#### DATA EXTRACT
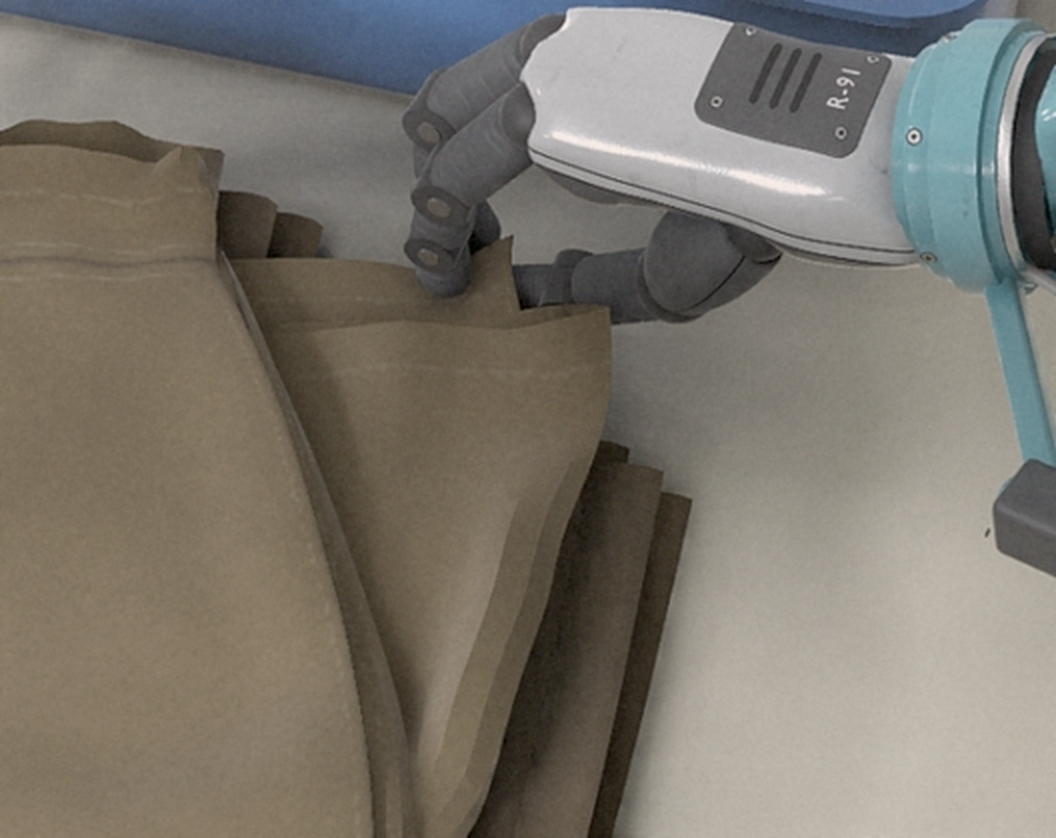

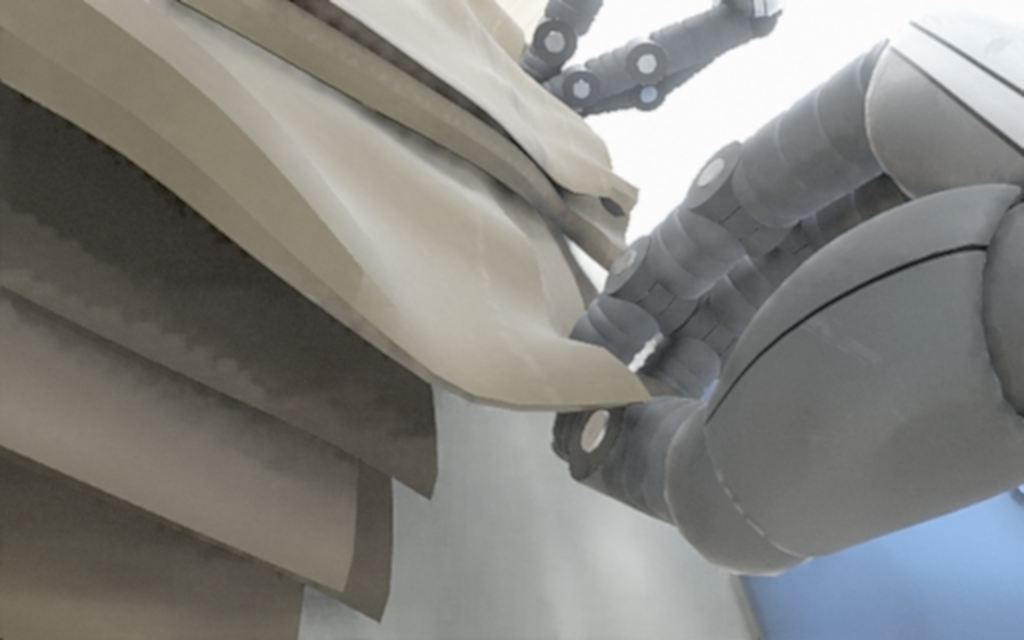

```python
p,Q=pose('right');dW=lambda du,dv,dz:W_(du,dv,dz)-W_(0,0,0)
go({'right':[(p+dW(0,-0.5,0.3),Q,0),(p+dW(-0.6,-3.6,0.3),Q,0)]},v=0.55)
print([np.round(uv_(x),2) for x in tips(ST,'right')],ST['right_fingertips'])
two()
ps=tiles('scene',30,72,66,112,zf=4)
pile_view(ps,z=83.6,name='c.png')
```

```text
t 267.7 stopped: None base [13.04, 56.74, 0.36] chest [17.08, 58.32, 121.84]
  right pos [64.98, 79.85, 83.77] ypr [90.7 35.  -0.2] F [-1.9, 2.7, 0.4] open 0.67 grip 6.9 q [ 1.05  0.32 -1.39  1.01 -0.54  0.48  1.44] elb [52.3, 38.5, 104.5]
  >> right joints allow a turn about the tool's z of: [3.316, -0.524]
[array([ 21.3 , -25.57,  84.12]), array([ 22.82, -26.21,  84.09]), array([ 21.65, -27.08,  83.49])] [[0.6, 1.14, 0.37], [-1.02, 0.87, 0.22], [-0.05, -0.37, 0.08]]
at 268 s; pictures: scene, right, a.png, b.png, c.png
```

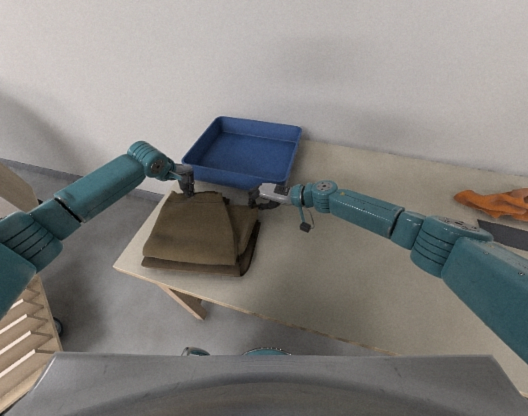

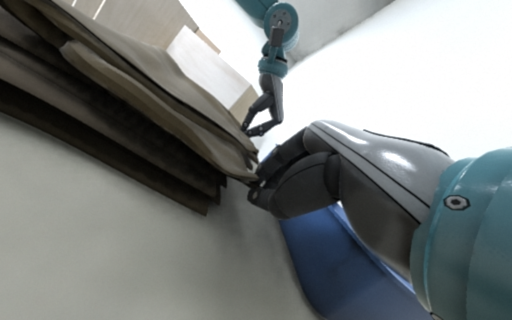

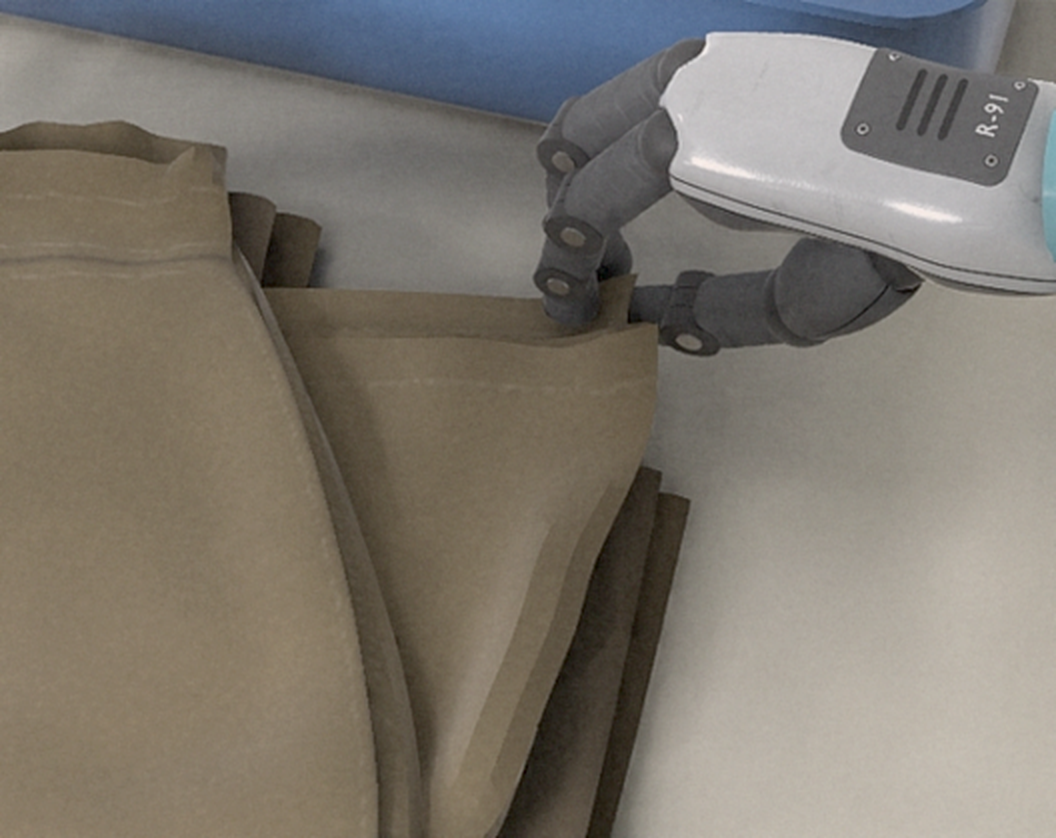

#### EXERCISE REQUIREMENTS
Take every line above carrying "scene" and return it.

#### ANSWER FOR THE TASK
ps=tiles('scene',30,72,66,112,zf=4)
at 268 s; pictures: scene, right, a.png, b.png, c.png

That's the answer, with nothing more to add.